Economic fruits begin to ripen

Zambia recent economic performances have been impressive especially as the non-mining sectors, such as construction and manufacturing have continued to expand. The growth momentum, writes Nawa Mutumweno, is expected to gather pace this year.

The outlook for the Zambian economy remains favourable in the medium term, underpinned by robust growth and single-digit inflation. The economy is projected to grow 7.3% in 2013, albeit with vulnerability to external shocks on the backdrop of a sluggish global economy recovery.

Growth indicators appear favourable anchored on sustained expansion in agriculture, construction, manufacturing, transport and communications, and a rebound in mining. However, some economic analysts have contended that maintaining investor confidence has emerged as a key issue after the government reversed the privatisation of Zamtel.

Agriculture has been robust in recent years, producing bumper harvests since 2009, with maize doing particularly well. Non-maize production, however, is gaining momentum, reflecting increasing diversification in the sector. To address infrastructure deficiencies, the government has increased the agriculture budget allocation, with the bulk of the funding going to the Farmer Input Support Programme (FISP) and crop purchases for the strategic food reserve. Other key areas worthy of mention are development of irrigation infrastructure, and livestock, fisheries and aquaculture.

Output in the mining and quarrying sector fell 0.7% in 2011 as uncertainty over the outcome of presidential elections saw investment decisions on major projects deferred, according to the Africa Economic Outlook 2012. As a result, copper output dipped 2.2%. With the elections having gone smoothly, mining investment have now picked up. The mining sector subsequently grew 10.6% in 2012 and is expected to be at 10.3% in 2013.

The construction sector has been pivotal to Zambia’s growth in recent years, accounting for about 21.1% of the economy.
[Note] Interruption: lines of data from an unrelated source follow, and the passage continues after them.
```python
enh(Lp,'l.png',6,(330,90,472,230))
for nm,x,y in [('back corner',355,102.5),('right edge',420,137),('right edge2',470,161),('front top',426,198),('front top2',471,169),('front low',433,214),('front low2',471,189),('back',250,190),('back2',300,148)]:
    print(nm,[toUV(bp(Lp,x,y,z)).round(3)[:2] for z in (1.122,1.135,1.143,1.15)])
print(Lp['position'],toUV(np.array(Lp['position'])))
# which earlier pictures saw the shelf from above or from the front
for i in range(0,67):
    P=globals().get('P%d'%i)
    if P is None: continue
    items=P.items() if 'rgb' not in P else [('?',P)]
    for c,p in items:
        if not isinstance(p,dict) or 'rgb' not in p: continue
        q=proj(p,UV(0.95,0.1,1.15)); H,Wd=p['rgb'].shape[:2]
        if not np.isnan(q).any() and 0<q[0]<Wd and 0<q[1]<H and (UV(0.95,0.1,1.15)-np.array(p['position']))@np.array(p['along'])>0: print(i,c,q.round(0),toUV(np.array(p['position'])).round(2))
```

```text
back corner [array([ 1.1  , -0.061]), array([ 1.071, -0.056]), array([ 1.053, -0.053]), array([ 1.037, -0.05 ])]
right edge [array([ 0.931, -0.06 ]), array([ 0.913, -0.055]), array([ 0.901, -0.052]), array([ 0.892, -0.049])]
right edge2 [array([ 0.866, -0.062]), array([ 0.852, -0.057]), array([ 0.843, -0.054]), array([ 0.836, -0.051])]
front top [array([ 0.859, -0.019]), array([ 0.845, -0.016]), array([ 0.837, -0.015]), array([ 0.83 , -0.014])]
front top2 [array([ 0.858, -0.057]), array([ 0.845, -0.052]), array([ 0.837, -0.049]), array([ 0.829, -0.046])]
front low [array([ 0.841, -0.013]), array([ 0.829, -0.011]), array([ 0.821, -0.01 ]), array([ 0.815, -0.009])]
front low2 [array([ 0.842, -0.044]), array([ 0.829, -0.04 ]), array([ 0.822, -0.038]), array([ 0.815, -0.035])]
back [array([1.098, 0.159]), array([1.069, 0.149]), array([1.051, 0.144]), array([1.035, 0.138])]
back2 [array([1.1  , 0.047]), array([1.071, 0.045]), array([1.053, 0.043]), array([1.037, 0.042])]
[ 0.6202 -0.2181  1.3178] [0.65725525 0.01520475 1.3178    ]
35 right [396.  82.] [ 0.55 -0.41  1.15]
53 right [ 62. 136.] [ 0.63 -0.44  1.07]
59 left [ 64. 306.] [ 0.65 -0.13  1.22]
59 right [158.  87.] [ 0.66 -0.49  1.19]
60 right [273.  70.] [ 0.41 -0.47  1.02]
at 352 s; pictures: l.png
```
With the continued rebound in mining activity and increased public expenditure on infrastructure, the sector’s growth rate is pegged at 17% in 2013.

Growth in transport and communications slowed to 12.7% in 2011 from 15% in 2010, mainly due to problems with railway infrastructure and slower growth in air transport and communication. A plus for the sector comes with the recapitalisation of Zambia Railways Limited and the opening up of regional flights by Proflight. Fortunes for the sector should improve for the better if plans to establish a national airline mature.

Strong growth in manufacturing

The country’s prospects for sustained growth depend on increased economic diversification, away from mining. The manufacturing sector is especially cardinal to the long-term growth and employment strategy.

In the recent past, manufacturing growth has been 5%, in line with industry estimates, but the sector accounted for 9.1% of the economy in 2011. Growth was mainly driven by increased investment, particularly in agroprocessing, in response to prudent economic management and business reforms. Sustained growth in manufacturing and other sectors depends on improved access to affordable finance and continued implementation of structural reforms to spur private sector participation.

High interest rates remain a barrier to accessing credit, especially for small businesses. In a bid to reduce lending rates, the government cut the corporate tax rate in the banking sector from 40% to 35%.

Additionally, the central bank lowered the statutory reserve ratio requirements to 5% from 8% to free up more of the commercial banks’ resources for private sector lending. At the same time, however, the government increased the bank sector’s minimum capital base to K104bn ($19.5m) for local banks and K520bn ($97.6m)for foreign banks, from the previous K12bn ($2.3m) across the industry.

Following the expiry of Zambia’s Extended Credit Facility (ECF) agreement with the IMF in June 2011, discussions on a new arrangement are in progress. During the ECF period, Zambia’s economic performance and policy management were deemed satisfactory and in line with agreed benchmarks. Accordingly, the World Bank reclassified Zambia as a lower middle-income country and it secured a B+ credit rating from Fitch and Standard and Poor’s. The need for these gains to be consolidated for the country’s growth to be inclusive cannot be over-emphasised.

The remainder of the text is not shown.